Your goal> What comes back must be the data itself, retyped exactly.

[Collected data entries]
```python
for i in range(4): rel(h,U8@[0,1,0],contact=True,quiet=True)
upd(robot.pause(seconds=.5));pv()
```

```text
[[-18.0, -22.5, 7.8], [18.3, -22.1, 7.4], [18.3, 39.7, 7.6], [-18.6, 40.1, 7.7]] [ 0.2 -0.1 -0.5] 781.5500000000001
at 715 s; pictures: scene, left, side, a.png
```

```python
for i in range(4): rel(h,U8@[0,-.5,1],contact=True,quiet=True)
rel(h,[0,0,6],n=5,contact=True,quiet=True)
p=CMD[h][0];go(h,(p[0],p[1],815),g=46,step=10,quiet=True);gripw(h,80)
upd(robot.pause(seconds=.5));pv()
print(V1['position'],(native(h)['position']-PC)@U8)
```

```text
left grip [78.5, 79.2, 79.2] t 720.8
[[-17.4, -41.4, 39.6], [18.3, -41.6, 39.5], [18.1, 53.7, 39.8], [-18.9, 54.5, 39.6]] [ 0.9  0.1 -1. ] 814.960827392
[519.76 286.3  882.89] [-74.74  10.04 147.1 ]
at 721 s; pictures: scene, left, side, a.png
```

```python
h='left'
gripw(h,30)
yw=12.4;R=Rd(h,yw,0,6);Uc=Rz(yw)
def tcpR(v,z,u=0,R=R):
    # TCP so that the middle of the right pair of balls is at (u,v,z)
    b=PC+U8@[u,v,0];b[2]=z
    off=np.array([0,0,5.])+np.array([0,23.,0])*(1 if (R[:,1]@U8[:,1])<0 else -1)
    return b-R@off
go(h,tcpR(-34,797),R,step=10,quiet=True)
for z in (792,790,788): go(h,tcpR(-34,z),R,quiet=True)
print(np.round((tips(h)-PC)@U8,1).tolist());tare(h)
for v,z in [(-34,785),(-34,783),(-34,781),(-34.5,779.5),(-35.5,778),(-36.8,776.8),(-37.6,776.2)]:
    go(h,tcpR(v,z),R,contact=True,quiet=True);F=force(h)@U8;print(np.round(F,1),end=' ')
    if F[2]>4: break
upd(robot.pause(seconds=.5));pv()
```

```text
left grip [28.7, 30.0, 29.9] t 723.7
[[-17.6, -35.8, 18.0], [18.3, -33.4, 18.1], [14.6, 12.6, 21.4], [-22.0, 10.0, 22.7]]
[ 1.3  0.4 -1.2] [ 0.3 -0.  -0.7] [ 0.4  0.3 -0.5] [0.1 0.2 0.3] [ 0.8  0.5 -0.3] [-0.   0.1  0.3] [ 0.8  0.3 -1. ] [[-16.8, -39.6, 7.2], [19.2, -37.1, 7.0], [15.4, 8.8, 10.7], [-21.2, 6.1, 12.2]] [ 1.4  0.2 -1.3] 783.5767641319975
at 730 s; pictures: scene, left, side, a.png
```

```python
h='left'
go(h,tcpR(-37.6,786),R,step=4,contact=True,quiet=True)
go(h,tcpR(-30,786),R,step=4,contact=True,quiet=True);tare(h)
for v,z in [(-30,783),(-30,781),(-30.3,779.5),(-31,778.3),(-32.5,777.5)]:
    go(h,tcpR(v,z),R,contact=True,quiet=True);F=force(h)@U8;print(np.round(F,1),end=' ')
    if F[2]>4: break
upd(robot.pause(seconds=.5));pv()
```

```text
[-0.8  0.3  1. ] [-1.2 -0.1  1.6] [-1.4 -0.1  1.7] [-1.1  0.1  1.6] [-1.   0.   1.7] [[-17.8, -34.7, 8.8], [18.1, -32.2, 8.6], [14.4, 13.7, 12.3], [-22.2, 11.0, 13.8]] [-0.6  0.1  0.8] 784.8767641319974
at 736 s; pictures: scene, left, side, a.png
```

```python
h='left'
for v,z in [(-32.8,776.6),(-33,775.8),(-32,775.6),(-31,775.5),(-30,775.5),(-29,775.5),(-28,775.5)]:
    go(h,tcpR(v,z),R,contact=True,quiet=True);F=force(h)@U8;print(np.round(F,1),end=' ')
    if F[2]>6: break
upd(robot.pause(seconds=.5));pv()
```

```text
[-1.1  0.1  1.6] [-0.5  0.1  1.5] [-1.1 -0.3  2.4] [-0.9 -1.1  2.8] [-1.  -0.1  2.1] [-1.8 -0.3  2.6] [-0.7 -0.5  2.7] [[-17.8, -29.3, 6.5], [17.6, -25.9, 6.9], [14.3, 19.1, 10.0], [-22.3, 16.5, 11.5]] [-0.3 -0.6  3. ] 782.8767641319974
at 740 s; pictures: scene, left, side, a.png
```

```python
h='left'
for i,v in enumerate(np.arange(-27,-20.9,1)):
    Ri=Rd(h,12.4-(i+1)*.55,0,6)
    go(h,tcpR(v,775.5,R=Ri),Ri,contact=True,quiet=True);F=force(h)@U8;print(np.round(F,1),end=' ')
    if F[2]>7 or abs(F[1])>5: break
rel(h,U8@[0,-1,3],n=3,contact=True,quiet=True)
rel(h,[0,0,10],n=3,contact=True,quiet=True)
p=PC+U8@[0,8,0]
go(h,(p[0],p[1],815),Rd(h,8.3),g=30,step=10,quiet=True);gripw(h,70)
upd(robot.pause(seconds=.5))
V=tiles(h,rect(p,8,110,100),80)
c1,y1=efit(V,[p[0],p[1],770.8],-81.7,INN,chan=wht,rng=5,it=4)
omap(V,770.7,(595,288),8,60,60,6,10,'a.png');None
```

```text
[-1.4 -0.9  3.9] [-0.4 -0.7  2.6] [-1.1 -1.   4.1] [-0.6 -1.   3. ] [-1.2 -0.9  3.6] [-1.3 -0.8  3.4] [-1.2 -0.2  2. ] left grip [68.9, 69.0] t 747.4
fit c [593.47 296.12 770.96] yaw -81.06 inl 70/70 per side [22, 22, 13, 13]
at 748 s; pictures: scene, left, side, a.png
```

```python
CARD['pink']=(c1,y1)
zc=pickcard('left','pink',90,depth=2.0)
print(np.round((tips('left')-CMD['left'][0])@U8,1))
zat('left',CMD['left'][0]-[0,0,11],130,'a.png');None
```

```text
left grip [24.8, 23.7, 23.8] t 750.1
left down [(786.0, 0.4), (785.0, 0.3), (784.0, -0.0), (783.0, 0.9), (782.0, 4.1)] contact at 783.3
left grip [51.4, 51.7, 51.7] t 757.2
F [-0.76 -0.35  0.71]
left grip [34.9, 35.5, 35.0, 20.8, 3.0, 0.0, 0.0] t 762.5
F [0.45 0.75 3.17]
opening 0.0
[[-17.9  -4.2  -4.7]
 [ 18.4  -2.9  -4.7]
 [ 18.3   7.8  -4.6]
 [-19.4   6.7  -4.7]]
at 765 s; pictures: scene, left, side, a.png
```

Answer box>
```python
for i in range(4): rel(h,U8@[0,1,0],contact=True,quiet=True)
upd(robot.pause(seconds=.5));pv()
```

```text
[[-18.0, -22.5, 7.8], [18.3, -22.1, 7.4], [18.3, 39.7, 7.6], [-18.6, 40.1, 7.7]] [ 0.2 -0.1 -0.5] 781.5500000000001
at 715 s; pictures: scene, left, side, a.png
```

```python
for i in range(4): rel(h,U8@[0,-.5,1],contact=True,quiet=True)
rel(h,[0,0,6],n=5,contact=True,quiet=True)
p=CMD[h][0];go(h,(p[0],p[1],815),g=46,step=10,quiet=True);gripw(h,80)
upd(robot.pause(seconds=.5));pv()
print(V1['position'],(native(h)['position']-PC)@U8)
```

```text
left grip [78.5, 79.2, 79.2] t 720.8
[[-17.4, -41.4, 39.6], [18.3, -41.6, 39.5], [18.1, 53.7, 39.8], [-18.9, 54.5, 39.6]] [ 0.9  0.1 -1. ] 814.960827392
[519.76 286.3  882.89] [-74.74  10.04 147.1 ]
at 721 s; pictures: scene, left, side, a.png
```

```python
h='left'
gripw(h,30)
yw=12.4;R=Rd(h,yw,0,6);Uc=Rz(yw)
def tcpR(v,z,u=0,R=R):
    # TCP so that the middle of the right pair of balls is at (u,v,z)
    b=PC+U8@[u,v,0];b[2]=z
    off=np.array([0,0,5.])+np.array([0,23.,0])*(1 if (R[:,1]@U8[:,1])<0 else -1)
    return b-R@off
go(h,tcpR(-34,797),R,step=10,quiet=True)
for z in (792,790,788): go(h,tcpR(-34,z),R,quiet=True)
print(np.round((tips(h)-PC)@U8,1).tolist());tare(h)
for v,z in [(-34,785),(-34,783),(-34,781),(-34.5,779.5),(-35.5,778),(-36.8,776.8),(-37.6,776.2)]:
    go(h,tcpR(v,z),R,contact=True,quiet=True);F=force(h)@U8;print(np.round(F,1),end=' ')
    if F[2]>4: break
upd(robot.pause(seconds=.5));pv()
```

```text
left grip [28.7, 30.0, 29.9] t 723.7
[[-17.6, -35.8, 18.0], [18.3, -33.4, 18.1], [14.6, 12.6, 21.4], [-22.0, 10.0, 22.7]]
[ 1.3  0.4 -1.2] [ 0.3 -0.  -0.7] [ 0.4  0.3 -0.5] [0.1 0.2 0.3] [ 0.8  0.5 -0.3] [-0.   0.1  0.3] [ 0.8  0.3 -1. ] [[-16.8, -39.6, 7.2], [19.2, -37.1, 7.0], [15.4, 8.8, 10.7], [-21.2, 6.1, 12.2]] [ 1.4  0.2 -1.3] 783.5767641319975
at 730 s; pictures: scene, left, side, a.png
```

```python
h='left'
go(h,tcpR(-37.6,786),R,step=4,contact=True,quiet=True)
go(h,tcpR(-30,786),R,step=4,contact=True,quiet=True);tare(h)
for v,z in [(-30,783),(-30,781),(-30.3,779.5),(-31,778.3),(-32.5,777.5)]:
    go(h,tcpR(v,z),R,contact=True,quiet=True);F=force(h)@U8;print(np.round(F,1),end=' ')
    if F[2]>4: break
upd(robot.pause(seconds=.5));pv()
```

```text
[-0.8  0.3  1. ] [-1.2 -0.1  1.6] [-1.4 -0.1  1.7] [-1.1  0.1  1.6] [-1.   0.   1.7] [[-17.8, -34.7, 8.8], [18.1, -32.2, 8.6], [14.4, 13.7, 12.3], [-22.2, 11.0, 13.8]] [-0.6  0.1  0.8] 784.8767641319974
at 736 s; pictures: scene, left, side, a.png
```

```python
h='left'
for v,z in [(-32.8,776.6),(-33,775.8),(-32,775.6),(-31,775.5),(-30,775.5),(-29,775.5),(-28,775.5)]:
    go(h,tcpR(v,z),R,contact=True,quiet=True);F=force(h)@U8;print(np.round(F,1),end=' ')
    if F[2]>6: break
upd(robot.pause(seconds=.5));pv()
```

```text
[-1.1  0.1  1.6] [-0.5  0.1  1.5] [-1.1 -0.3  2.4] [-0.9 -1.1  2.8] [-1.  -0.1  2.1] [-1.8 -0.3  2.6] [-0.7 -0.5  2.7] [[-17.8, -29.3, 6.5], [17.6, -25.9, 6.9], [14.3, 19.1, 10.0], [-22.3, 16.5, 11.5]] [-0.3 -0.6  3. ] 782.8767641319974
at 740 s; pictures: scene, left, side, a.png
```

```python
h='left'
for i,v in enumerate(np.arange(-27,-20.9,1)):
    Ri=Rd(h,12.4-(i+1)*.55,0,6)
    go(h,tcpR(v,775.5,R=Ri),Ri,contact=True,quiet=True);F=force(h)@U8;print(np.round(F,1),end=' ')
    if F[2]>7 or abs(F[1])>5: break
rel(h,U8@[0,-1,3],n=3,contact=True,quiet=True)
rel(h,[0,0,10],n=3,contact=True,quiet=True)
p=PC+U8@[0,8,0]
go(h,(p[0],p[1],815),Rd(h,8.3),g=30,step=10,quiet=True);gripw(h,70)
upd(robot.pause(seconds=.5))
V=tiles(h,rect(p,8,110,100),80)
c1,y1=efit(V,[p[0],p[1],770.8],-81.7,INN,chan=wht,rng=5,it=4)
omap(V,770.7,(595,288),8,60,60,6,10,'a.png');None
```

```text
[-1.4 -0.9  3.9] [-0.4 -0.7  2.6] [-1.1 -1.   4.1] [-0.6 -1.   3. ] [-1.2 -0.9  3.6] [-1.3 -0.8  3.4] [-1.2 -0.2  2. ] left grip [68.9, 69.0] t 747.4
fit c [593.47 296.12 770.96] yaw -81.06 inl 70/70 per side [22, 22, 13, 13]
at 748 s; pictures: scene, left, side, a.png
```

```python
CARD['pink']=(c1,y1)
zc=pickcard('left','pink',90,depth=2.0)
print(np.round((tips('left')-CMD['left'][0])@U8,1))
zat('left',CMD['left'][0]-[0,0,11],130,'a.png');None
```

```text
left grip [24.8, 23.7, 23.8] t 750.1
left down [(786.0, 0.4), (785.0, 0.3), (784.0, -0.0), (783.0, 0.9), (782.0, 4.1)] contact at 783.3
left grip [51.4, 51.7, 51.7] t 757.2
F [-0.76 -0.35  0.71]
left grip [34.9, 35.5, 35.0, 20.8, 3.0, 0.0, 0.0] t 762.5
F [0.45 0.75 3.17]
opening 0.0
[[-17.9  -4.2  -4.7]
 [ 18.4  -2.9  -4.7]
 [ 18.3   7.8  -4.6]
 [-19.4   6.7  -4.7]]
at 765 s; pictures: scene, left, side, a.png
```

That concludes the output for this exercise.